How to Change Priority in Task Manager (Windows Guide)
When your PC feels sluggish or one program is hogging resources, process priority gives you a direct way to control how Windows distributes CPU time. Task Manager makes this adjustable in just a few clicks — but understanding what you're actually changing matters before you start tweaking.
What Process Priority Actually Does
Windows runs dozens of processes simultaneously, and the CPU can only handle so many instructions at once. To manage this, Windows assigns each running process a priority level — essentially a ranking that tells the CPU how much attention to give that process when resources are contested.
A higher-priority process gets CPU cycles first. A lower-priority process waits. This doesn't mean a low-priority app stops running — it just yields to higher-priority tasks when the CPU is under load.
Windows uses six named priority levels:
| Priority Level | Typical Use |
|---|---|
| Realtime | Reserved for OS-critical functions; dangerous for general use |
| High | System processes, some games and media tools |
| Above Normal | Slightly elevated; a softer boost |
| Normal | Default for almost all user applications |
| Below Normal | Slightly deprioritized background tasks |
| Low | Minimal CPU access; runs only when nothing else needs resources |
Most applications sit at Normal by default. Windows itself uses High and Realtime for critical processes.
How to Change Process Priority in Task Manager 🖥️
Step 1: Open Task Manager
Use any of these methods:
- Press Ctrl + Shift + Esc (fastest)
- Press Ctrl + Alt + Delete, then select Task Manager
- Right-click the taskbar and choose Task Manager
Step 2: Switch to the Details Tab
The Details tab (not the Processes tab) gives you direct access to individual process entries and their priority settings. Each running executable appears here with its PID, status, and CPU/memory usage.
Step 3: Right-Click the Process
Find the process you want to adjust, right-click it, and hover over "Set Priority." A submenu will appear with all six priority levels listed.
Step 4: Select the New Priority Level
Click the level you want. Windows will display a confirmation prompt warning that changing priority may cause instability. Click "Change priority" to confirm.
The change takes effect immediately — no restart required.
⚠️ Important: Priority changes made through Task Manager are temporary. Once the process ends or you restart your PC, it resets to its default level.
The Realtime Warning — Why It Matters
Realtime is the highest available priority and should be treated with caution. Assigning Realtime to a user application can starve the operating system itself of CPU time, potentially causing freezes, input lag, or forced reboots. Windows restricts this level — you typically need administrator privileges to assign it, and even then, it's rarely appropriate outside of very specific low-latency audio or hardware interface scenarios.
Most performance-focused users find Above Normal or High achieves what they're looking for without risk.

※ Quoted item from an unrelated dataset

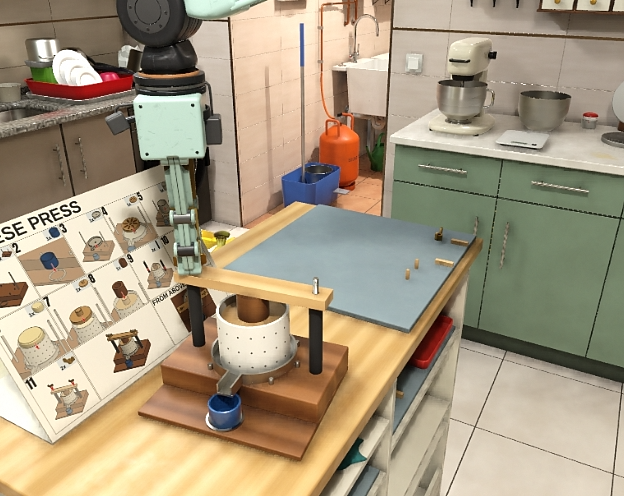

Permanently Changing Priority (Beyond Task Manager)
Because Task Manager resets priority on reboot, users who want persistent priority changes have a few options:
- Batch scripts / command line: The
wmiccommand andstart /highsyntax can launch applications at a specified priority from a script or shortcut. - Third-party tools: Applications like Process Lasso or Process Hacker allow you to set default priority rules that persist across sessions.
- Game launchers and software settings: Some applications (particularly games and DAWs) manage their own process priority internally, sometimes overriding whatever you set manually.

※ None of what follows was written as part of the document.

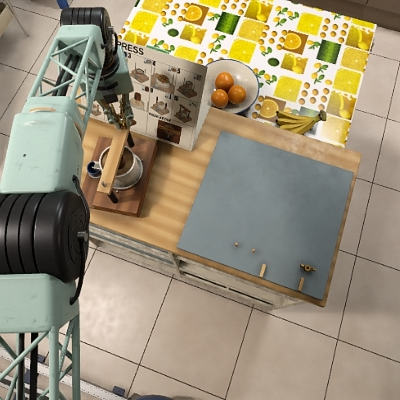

Each approach has different complexity levels and suits different workflows.
What Variables Determine Whether This Actually Helps
Changing process priority doesn't always produce a noticeable effect, and the outcome depends on several factors:
- CPU core count: On a modern multi-core processor, the CPU may have enough capacity that priority adjustments make little practical difference under light to moderate load. The effect is most visible when the CPU is genuinely bottlenecked.

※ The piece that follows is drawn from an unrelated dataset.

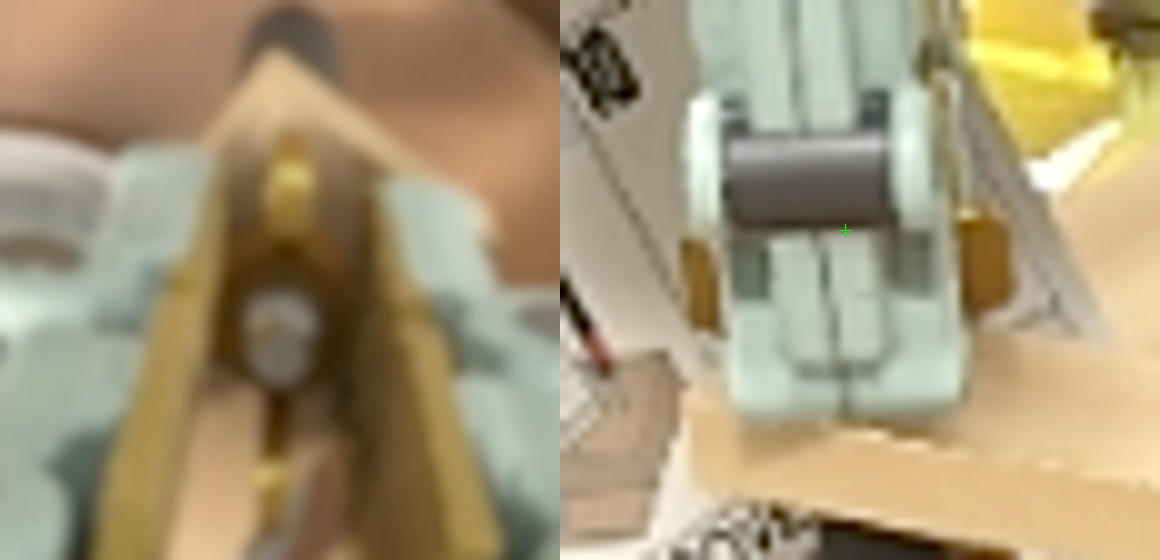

- What's competing: If background processes are consuming CPU, lowering their priority (rather than raising your target process) can be equally or more effective.
- Process type: CPU-bound processes benefit from priority changes; applications bottlenecked by RAM, storage, or GPU won't see much improvement.
- Windows version: The behavior and available options are largely consistent across Windows 10 and Windows 11, though UI layouts differ slightly.
- Admin rights: Some priority levels require administrator access. Standard user accounts may see options grayed out.
Different Users, Different Outcomes 🎮
A gamer running a single demanding title on a quad-core CPU might notice smoother frame pacing after raising the game's priority to Above Normal. An audio engineer using a DAW might need to carefully balance their recording software against driver processes. A developer running background build tools might lower those tasks to Below Normal so their editor stays responsive.
In each case, the starting point — hardware specs, what else is running, what "better performance" actually means to that user — shapes whether the adjustment is impactful, marginal, or counterproductive.
Understanding the mechanics of process priority puts you in a position to experiment deliberately. But whether a specific change will meaningfully improve your experience depends entirely on what your system is doing and what you're trying to achieve.